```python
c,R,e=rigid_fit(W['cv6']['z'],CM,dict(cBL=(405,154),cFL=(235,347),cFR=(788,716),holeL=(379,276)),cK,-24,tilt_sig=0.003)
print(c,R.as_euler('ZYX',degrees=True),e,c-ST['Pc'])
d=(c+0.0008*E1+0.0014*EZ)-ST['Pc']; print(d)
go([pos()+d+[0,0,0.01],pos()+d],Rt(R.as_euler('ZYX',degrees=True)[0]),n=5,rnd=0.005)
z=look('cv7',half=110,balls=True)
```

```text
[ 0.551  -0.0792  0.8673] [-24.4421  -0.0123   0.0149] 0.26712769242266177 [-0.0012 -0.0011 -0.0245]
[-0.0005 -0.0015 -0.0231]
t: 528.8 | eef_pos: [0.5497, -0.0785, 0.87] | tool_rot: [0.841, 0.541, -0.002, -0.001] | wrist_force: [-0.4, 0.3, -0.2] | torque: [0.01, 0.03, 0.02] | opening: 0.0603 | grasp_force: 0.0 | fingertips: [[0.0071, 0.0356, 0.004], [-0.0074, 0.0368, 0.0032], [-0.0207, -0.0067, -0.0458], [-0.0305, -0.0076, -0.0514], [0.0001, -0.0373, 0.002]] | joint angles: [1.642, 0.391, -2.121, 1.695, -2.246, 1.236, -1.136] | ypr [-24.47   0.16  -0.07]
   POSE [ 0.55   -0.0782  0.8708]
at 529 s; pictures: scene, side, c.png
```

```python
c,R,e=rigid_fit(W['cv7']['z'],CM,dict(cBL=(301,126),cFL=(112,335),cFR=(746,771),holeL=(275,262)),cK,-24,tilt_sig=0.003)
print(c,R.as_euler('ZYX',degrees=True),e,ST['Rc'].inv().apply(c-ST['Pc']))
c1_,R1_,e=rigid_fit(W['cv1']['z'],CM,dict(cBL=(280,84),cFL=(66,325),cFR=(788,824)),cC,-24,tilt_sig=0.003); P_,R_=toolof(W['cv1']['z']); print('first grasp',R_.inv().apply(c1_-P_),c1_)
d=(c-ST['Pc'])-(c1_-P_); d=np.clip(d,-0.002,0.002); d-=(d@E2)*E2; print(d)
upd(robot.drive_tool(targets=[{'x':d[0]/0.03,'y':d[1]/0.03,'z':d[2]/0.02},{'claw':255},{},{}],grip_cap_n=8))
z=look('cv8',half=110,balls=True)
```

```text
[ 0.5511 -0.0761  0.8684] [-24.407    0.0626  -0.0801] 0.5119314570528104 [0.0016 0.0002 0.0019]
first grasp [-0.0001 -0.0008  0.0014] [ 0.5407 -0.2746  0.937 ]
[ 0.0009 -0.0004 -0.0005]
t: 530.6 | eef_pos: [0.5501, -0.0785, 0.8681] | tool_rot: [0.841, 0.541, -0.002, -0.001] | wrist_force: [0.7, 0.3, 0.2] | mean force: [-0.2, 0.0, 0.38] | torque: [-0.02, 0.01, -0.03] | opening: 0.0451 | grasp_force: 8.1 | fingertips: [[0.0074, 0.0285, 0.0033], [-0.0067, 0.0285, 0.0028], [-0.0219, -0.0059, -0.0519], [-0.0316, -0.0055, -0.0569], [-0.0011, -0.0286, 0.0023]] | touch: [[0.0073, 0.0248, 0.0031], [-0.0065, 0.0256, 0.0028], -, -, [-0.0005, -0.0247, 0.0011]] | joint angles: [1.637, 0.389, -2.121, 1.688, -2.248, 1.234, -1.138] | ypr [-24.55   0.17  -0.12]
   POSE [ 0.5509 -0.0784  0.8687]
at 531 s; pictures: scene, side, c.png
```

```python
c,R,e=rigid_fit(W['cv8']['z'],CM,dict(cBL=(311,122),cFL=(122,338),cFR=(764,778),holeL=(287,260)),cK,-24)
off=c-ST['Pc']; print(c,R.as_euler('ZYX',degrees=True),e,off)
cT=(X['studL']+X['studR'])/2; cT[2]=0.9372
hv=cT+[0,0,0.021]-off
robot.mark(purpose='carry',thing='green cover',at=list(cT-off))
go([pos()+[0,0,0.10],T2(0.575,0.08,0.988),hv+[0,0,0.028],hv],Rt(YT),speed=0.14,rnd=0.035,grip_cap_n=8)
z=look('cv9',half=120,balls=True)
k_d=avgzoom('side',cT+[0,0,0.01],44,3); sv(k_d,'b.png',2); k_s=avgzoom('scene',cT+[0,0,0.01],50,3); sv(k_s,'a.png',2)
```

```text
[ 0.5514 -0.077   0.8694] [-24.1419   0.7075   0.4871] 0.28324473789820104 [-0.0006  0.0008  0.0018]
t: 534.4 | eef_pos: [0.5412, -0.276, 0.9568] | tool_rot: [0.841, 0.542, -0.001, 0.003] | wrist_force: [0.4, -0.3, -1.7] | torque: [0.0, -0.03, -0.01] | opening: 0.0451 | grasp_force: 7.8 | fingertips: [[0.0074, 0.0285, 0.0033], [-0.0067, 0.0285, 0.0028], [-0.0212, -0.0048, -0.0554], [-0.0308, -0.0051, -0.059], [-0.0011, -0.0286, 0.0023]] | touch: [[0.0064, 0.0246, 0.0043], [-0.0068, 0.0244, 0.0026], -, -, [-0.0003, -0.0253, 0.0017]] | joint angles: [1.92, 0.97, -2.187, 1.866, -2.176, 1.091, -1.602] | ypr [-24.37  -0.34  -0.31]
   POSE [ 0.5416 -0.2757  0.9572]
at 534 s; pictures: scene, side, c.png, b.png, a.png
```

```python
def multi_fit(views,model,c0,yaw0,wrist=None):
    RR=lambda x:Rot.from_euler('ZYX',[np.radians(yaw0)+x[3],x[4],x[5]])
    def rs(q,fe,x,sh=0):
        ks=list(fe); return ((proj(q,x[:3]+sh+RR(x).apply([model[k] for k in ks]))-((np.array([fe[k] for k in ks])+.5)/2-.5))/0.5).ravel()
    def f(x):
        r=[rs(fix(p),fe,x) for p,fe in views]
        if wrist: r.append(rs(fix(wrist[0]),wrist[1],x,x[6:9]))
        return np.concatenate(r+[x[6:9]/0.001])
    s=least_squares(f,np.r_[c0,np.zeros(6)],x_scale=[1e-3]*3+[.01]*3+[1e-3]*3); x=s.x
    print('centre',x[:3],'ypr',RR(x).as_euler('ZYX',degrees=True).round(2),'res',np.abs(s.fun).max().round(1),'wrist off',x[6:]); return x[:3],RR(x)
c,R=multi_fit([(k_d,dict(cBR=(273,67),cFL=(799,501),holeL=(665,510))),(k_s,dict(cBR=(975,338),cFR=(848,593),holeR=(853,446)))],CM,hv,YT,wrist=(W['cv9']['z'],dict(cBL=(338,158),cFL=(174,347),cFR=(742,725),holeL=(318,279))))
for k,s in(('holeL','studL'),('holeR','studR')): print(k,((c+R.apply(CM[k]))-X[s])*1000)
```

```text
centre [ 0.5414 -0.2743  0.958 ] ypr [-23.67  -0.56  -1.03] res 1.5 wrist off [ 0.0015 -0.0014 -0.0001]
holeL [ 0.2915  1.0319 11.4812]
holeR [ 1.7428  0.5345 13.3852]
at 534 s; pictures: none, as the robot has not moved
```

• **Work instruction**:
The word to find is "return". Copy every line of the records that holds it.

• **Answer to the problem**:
        ks=list(fe); return ((proj(q,x[:3]+sh+RR(x).apply([model[k] for k in ks]))-((np.array([fe[k] for k in ks])+.5)/2-.5))/0.5).ravel()
        return np.concatenate(r+[x[6:9]/0.001])
    print('centre',x[:3],'ypr',RR(x).as_euler('ZYX',degrees=True).round(2),'res',np.abs(s.fun).max().round(1),'wrist off',x[6:]); return x[:3],RR(x)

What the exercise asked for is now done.